Applaud the Ohio Department of Insurance. Jillian Froment, the director, and her colleagues mobilized to solve the problem of 20 mostly rural counties without an insurer participating in the health insurance exchange. That void put more than 11,000 Ohioans at risk of lacking needed health coverage.

A month ago, the department announced that insurers had been found for 19 counties. On Thursday, Paulding County, the last remaining county without a plan, gained coverage, too, CareSource agreeing to fill the gap, just as it has helped elsewhere.

What began in June with the larger insurers Anthem and Premier Health withdrawing from most counties has reached a happier ending. That also goes for the country, every county now with at least one insurer for its marketplace exchange in 2018.

For its part, the state insurance department performed as a good regulator should. It worked with the industry to address the shortage without losing sight of the larger public interest. The Affordable Care Act can succeed as long as stakeholders join to work through the shortcomings in what basically is a sound structure.

Jillian Froment is right about another thing. This is a temporary solution. The collapse of Republican efforts to repeal the Affordable Care Act brings a small measure of certainty. Insurers know they can raise monthly premiums, and the subsidies available will absorb the blow to most customers.

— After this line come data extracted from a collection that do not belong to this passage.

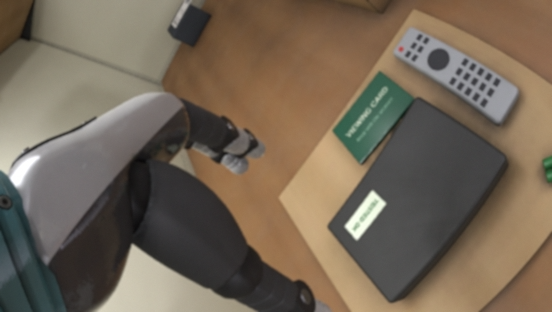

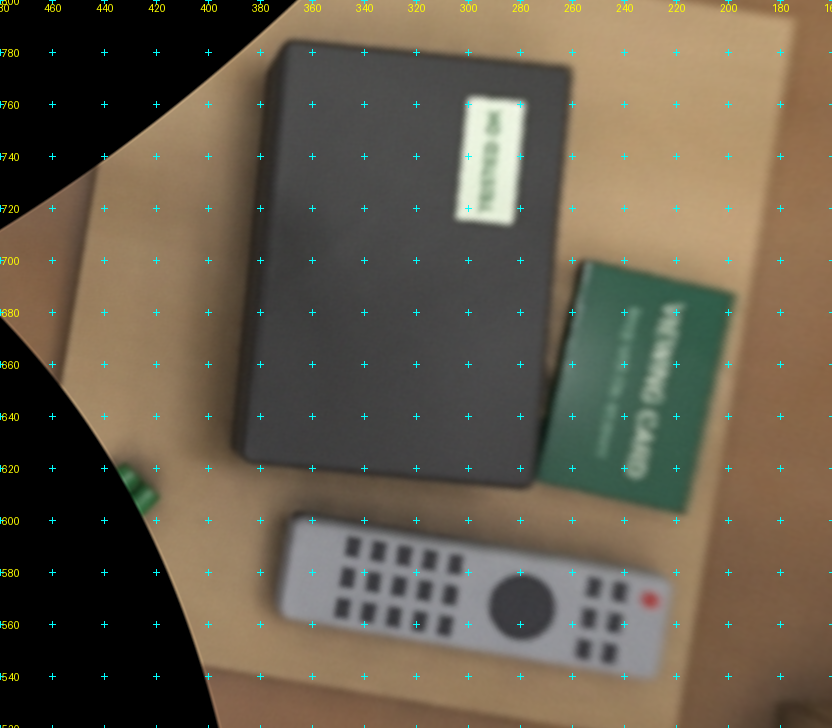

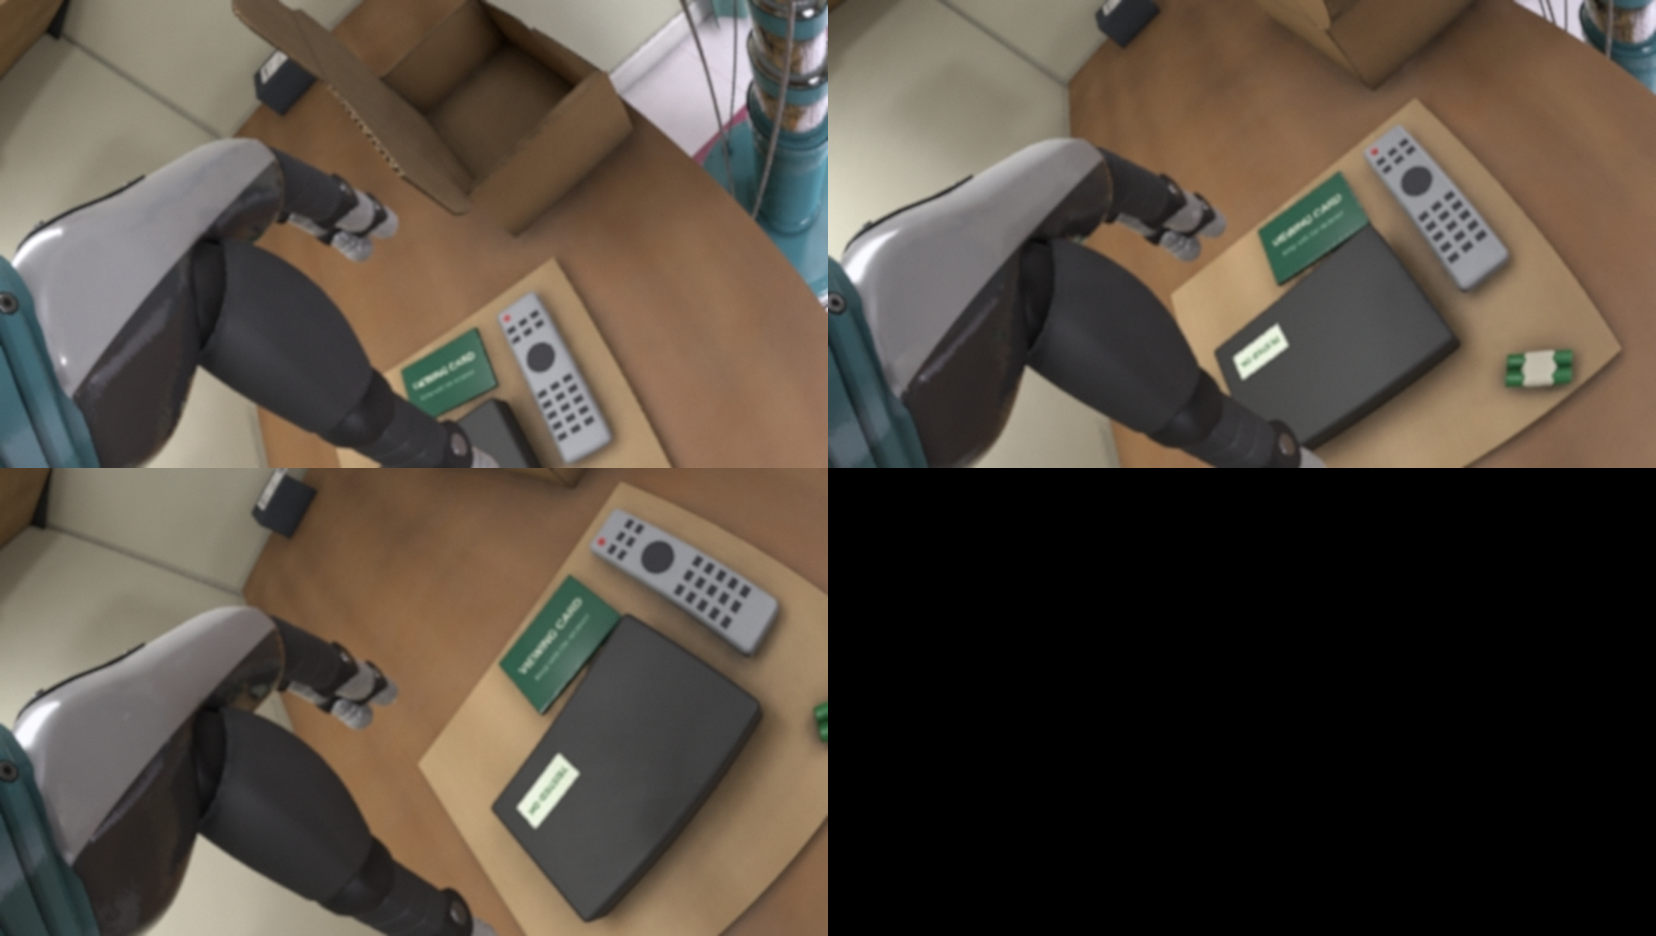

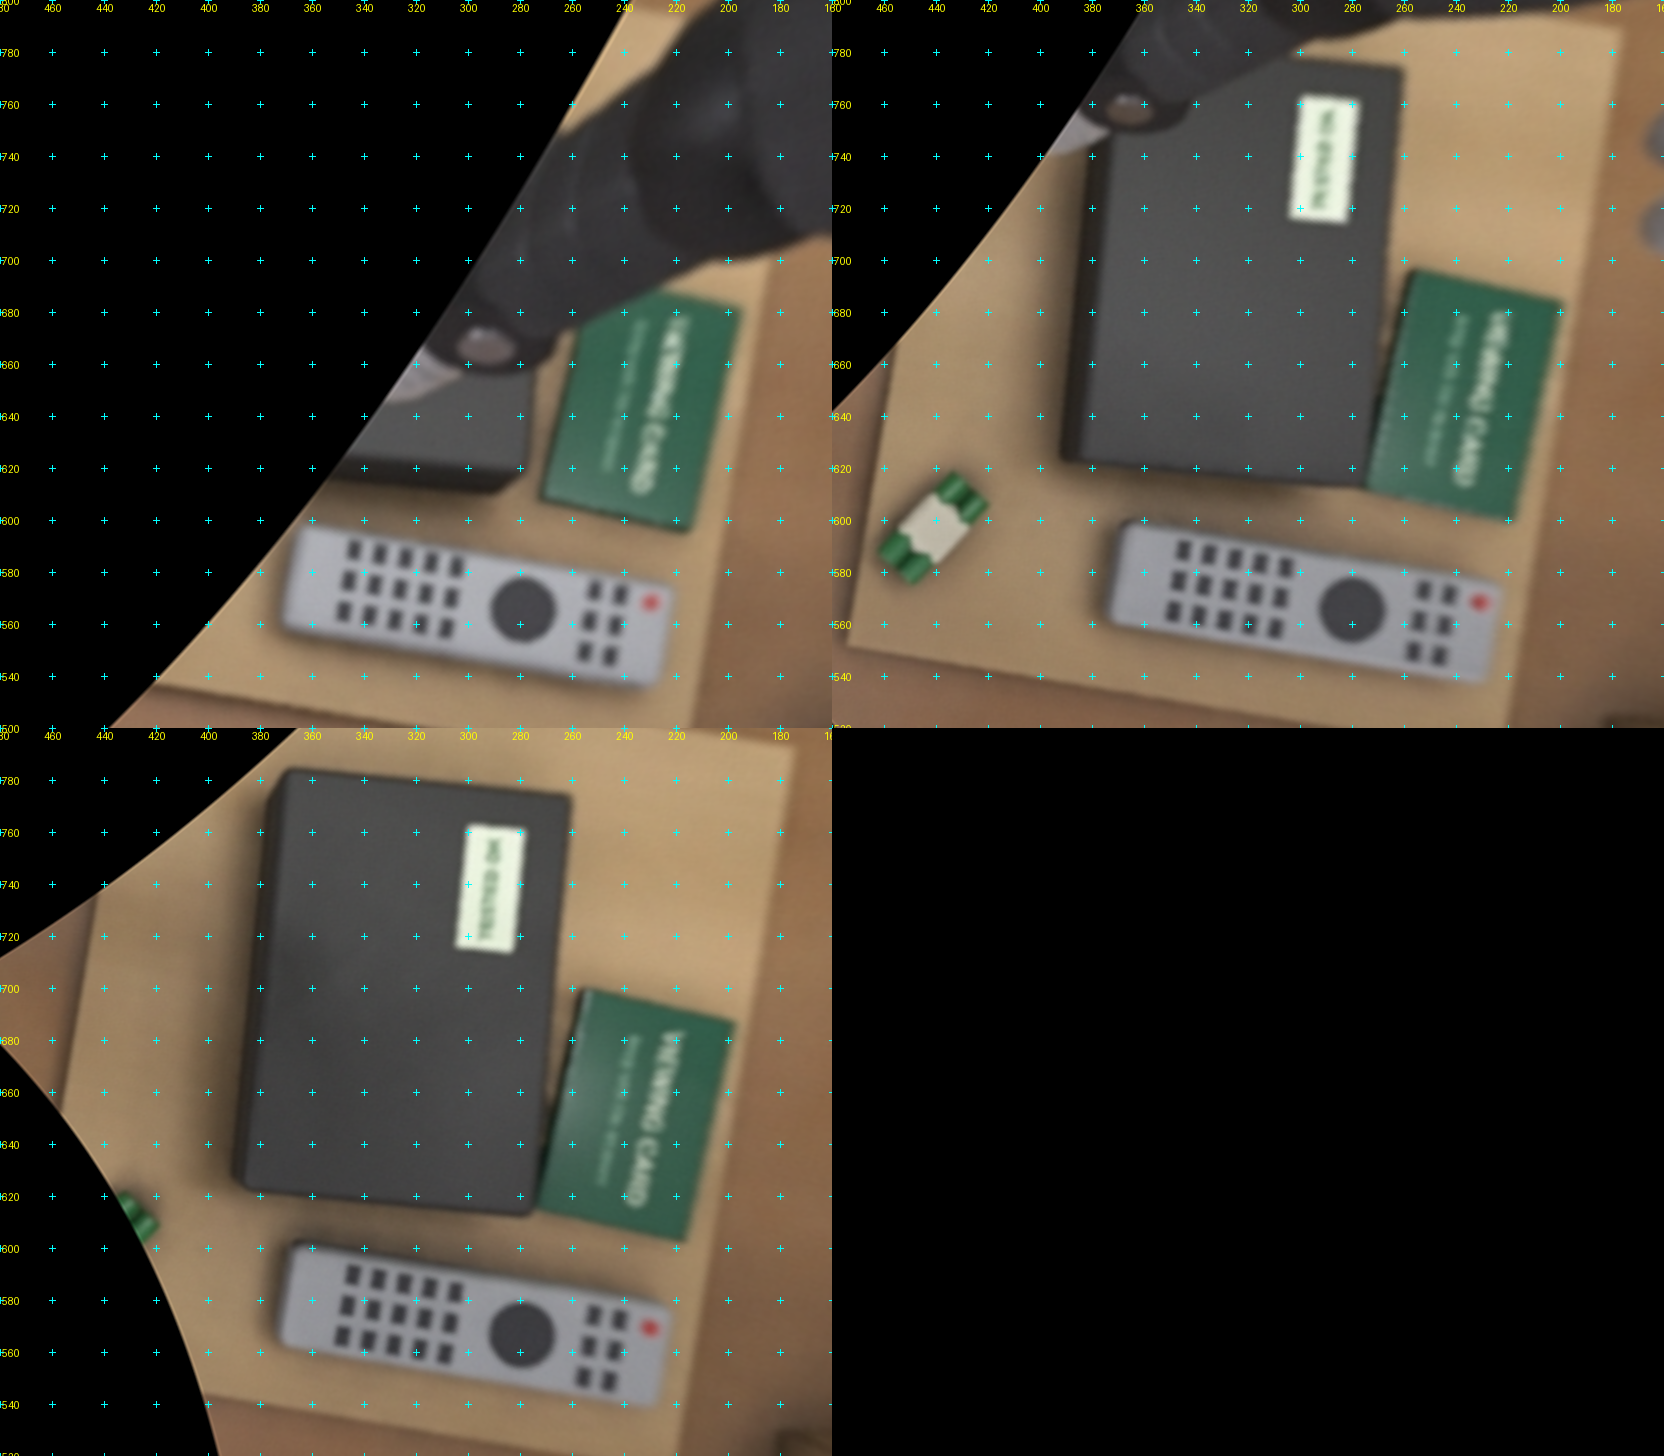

It helps that President Trump has not followed through on threats to end key payments that assist low-income customers with deductibles and other out-of-pocket costs.

Now Congress must act, and quickly. Fortunately, U.S. Sen. Lamar Alexander, a Tennessee Republican, appears determined to make a try at bipartisan legislation to strengthen the capacity of the exchanges to offer accessible and affordable coverage.

Alexander has the calendar in mind, September a crucial month as insurers face deadlines to finalize plans for next year.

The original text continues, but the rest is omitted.